The Encourage Practice and Inspire Change Kids Program, created from a partnership between the UA and the YMCA of Southern Arizona, is bringing diabetes prevention education to youths and their families in two Tucson locations.
The program is part of a study on youth diabetes prevention being carried out by a collaboration by the YMCA with various UA colleges including the College of Medicine and the Mel and Enid Zuckerman College of Public Health.
The children involved are between 9 and 12 years old and have risk factors that may lead to their developing Type II diabetes . This means these children are in the 85th percentile for body mass index and have other Type II diabetes risk factors like family history, according to the program’s lead researcher, Melanie Hingle .
The children are measured for things relating to Type II diabetes risk, including height, weight, BMI and blood biomarkers. These measurements are taken before the program, after the program, and then, as a follow up, 12 weeks after the program has finished, according to study coordinator Sofia Gomez . These measurements help researchers see how the program has affected the children’s diabetes risk.
The program itself is 12 weeks long, where children and their families attend hour-and-a-half long sessions once a week at the YMCA to learn about healthy eating, physical activity and other important factors in diabetes prevention. What makes the program unique, though, is that it is the YMCA staff who are involved in carrying out the education portion of the program, Hingle said.
“There are very few … intervention programs for kids at risk of diabetes that are conducted at the YMCA by YMCA staff,” Hingle said. “So we actually are not the people delivering this to the kids. We trained YMCA lifestyle coaches, who are professional health professionals who work for the Y, to deliver the program on our behalf to the families.”
This partnership with the YMCA is part of the community-based nature of the project. The YMCA has played a critical role, according to Gomez.
Besides being community-centric, the YMCA’s establishment across the country is also ideal for the long-term goal of the project, which is to spread the program, if it is successful, to other parts of the country.

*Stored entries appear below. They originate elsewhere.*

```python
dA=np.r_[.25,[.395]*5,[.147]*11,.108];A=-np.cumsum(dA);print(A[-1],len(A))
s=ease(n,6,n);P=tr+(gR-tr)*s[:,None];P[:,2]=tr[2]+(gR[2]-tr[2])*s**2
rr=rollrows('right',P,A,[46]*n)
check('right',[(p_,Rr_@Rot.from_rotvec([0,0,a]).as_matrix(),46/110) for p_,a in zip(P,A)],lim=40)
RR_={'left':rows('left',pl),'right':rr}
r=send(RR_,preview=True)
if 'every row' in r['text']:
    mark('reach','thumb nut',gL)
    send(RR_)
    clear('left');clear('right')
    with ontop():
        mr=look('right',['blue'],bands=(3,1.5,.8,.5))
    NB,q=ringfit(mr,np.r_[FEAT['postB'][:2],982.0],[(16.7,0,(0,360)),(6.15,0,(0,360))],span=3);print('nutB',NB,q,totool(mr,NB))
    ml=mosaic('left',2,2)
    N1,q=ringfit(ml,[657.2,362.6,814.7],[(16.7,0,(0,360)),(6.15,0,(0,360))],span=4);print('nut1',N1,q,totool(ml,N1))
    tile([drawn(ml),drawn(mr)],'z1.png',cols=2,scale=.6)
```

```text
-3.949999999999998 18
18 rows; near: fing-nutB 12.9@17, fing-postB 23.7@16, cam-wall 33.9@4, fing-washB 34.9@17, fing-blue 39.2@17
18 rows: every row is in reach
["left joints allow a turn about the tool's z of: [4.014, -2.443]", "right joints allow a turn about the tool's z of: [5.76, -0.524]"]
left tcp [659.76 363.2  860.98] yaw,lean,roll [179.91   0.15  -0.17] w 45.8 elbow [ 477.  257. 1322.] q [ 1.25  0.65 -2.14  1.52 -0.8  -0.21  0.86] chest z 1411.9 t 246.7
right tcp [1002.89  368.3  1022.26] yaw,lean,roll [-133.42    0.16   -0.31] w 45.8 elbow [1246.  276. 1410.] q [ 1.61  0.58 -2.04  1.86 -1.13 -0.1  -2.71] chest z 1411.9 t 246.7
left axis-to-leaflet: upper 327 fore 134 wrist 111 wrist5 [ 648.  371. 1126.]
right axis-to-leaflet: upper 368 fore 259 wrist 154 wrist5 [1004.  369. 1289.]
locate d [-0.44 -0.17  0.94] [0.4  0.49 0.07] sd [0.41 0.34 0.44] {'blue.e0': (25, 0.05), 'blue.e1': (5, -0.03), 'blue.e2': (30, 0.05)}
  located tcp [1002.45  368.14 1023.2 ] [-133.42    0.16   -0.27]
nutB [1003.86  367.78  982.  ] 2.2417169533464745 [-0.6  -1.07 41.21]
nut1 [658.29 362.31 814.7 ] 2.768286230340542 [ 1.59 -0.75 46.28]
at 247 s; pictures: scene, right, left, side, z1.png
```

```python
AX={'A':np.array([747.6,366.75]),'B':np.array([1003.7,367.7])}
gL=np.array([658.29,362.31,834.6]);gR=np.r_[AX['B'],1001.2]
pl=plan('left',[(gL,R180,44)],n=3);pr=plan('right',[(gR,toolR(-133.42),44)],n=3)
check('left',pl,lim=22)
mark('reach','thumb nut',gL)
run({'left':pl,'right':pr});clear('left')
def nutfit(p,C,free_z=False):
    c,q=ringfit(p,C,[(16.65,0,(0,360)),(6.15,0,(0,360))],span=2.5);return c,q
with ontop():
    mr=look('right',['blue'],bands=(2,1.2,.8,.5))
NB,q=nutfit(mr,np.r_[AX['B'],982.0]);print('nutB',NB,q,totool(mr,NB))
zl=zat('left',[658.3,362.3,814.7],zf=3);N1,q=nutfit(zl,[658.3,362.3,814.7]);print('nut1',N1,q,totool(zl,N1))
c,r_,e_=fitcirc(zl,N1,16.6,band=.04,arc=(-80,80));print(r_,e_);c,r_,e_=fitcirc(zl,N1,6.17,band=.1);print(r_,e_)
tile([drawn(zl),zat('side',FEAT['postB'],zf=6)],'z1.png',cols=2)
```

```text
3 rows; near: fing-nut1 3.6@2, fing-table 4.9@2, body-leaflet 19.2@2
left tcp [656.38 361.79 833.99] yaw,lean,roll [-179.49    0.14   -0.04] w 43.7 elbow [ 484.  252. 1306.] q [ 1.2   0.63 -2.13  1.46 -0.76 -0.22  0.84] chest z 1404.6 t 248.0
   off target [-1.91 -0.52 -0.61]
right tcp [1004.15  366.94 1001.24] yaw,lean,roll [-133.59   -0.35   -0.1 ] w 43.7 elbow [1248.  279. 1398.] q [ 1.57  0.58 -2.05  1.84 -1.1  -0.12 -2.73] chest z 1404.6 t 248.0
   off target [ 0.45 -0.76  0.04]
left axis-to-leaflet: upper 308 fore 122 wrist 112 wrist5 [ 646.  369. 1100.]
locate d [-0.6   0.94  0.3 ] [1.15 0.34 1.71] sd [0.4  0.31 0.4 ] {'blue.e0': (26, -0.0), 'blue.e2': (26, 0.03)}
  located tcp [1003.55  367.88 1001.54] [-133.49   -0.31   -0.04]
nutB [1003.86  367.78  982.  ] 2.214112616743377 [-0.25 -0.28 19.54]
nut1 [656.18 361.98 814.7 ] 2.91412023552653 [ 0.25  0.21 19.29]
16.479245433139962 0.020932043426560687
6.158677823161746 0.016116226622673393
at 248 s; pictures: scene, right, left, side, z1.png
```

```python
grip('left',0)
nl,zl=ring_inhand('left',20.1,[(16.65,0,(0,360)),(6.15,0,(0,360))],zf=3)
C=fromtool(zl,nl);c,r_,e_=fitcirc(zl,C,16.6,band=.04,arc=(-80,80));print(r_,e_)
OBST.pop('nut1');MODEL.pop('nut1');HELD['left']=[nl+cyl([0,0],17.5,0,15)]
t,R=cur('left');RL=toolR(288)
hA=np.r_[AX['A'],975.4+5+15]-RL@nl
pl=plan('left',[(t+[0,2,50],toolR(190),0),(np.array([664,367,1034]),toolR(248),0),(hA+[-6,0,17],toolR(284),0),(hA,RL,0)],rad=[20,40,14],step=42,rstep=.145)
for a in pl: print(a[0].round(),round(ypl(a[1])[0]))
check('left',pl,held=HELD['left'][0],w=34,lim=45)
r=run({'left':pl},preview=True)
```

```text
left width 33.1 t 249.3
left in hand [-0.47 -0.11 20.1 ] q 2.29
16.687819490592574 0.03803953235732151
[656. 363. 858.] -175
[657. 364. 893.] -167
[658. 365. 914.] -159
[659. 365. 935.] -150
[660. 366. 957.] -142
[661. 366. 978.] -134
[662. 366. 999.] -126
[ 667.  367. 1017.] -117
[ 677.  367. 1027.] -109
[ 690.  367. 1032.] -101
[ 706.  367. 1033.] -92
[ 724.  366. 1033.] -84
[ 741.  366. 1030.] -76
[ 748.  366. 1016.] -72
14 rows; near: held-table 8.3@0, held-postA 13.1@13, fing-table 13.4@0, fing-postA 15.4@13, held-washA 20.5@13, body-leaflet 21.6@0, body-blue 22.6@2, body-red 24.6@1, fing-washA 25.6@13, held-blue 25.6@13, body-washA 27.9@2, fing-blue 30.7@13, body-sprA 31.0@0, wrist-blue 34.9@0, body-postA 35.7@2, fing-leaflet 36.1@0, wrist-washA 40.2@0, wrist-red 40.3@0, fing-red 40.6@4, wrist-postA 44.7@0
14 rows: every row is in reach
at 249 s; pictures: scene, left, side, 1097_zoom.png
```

“So we thought 70 million people in [the] U.S. live within three miles of a YMCA,” Hingle said. “That presents an opportunity for us because it makes it very accessible for people who may not be able to drive to a program somewhere they would be very close to their YMCA and be able to potentially take a bus or walk there.”
The YMCA also has an adult diabetes prevention program in its facilities across the country and in the Tucson YMCAs since 2011, according to Vivian Cullen, director of Community Outreach and Diabetes Prevention Program of the YMCA of Southern Arizona.
“The way that you deliver a program to kids is going to be different. You have to make it very interactive, very fun, not that the adult program isn’t, …” Cullen said. “With the kids, you have to build in games, you have to build in, of course, that education piece. You know, showing why it’s important to do particular things, but if you don’t make it fun you’re going to lose them.”
The program for youth features education on healthy eating, including hands-on interaction with making food. Hingle said this teaches the kids how to prepare healthy food.
“That’s a skill that’s missing from a lot of people’s lives,” Cullen said. “They don’t know how to make food and then they think healthy food also doesn’t taste good, so we try to correct that misconception.”
The program also works to debunk the myth that exercise is a chore that has to be done at the gym. Hingle said they teach the kids activities they can do as a family to increase their fitness levels. Many of these activities are designed to be portable and can be done with things around the house to keep them inexpensive, according to Cullen.
Another large component of the program is that it is family-oriented, having at least one guardian or parent at the sessions with the children. Having both the parents and children at the sessions is critical, according to Cullen, to achieve the full impact of the program.
“We’re teaching that child, but he or she doesn’t have the power to go home and do the grocery shopping,” Cullen said. “So when you’re working with the family and you’re able to teach the whole family, not just that these are the things that are healthier for you and this is why, [but] you’re able to influence how the whole family sees those things.”
There have been two rounds of the program — one last fall with 28 families, and now one this spring with 20 families, according to Hingle. At the end of this pilot study, the data from the study will be analyzed to determine if there is promising potential for the prevention of diabetes with the program.
The team plans to apply for more funding to expand the program in the future because the federal funding they received from the National Institute of Health ends later this year. Until the data is analyzed and there are more participants in the study, Hingle said they cannot say with certainty that their program has had an impact on diabetes prevention. But for those who do partake, they seem to have a great time, according to Cullen.
“We won’t know totally until all the data is in and we’ve had a chance to analyze it and do some follow-up interviews with folks,” Cullen said. “But on a class-to-class basis, they seem to really be enjoying it.”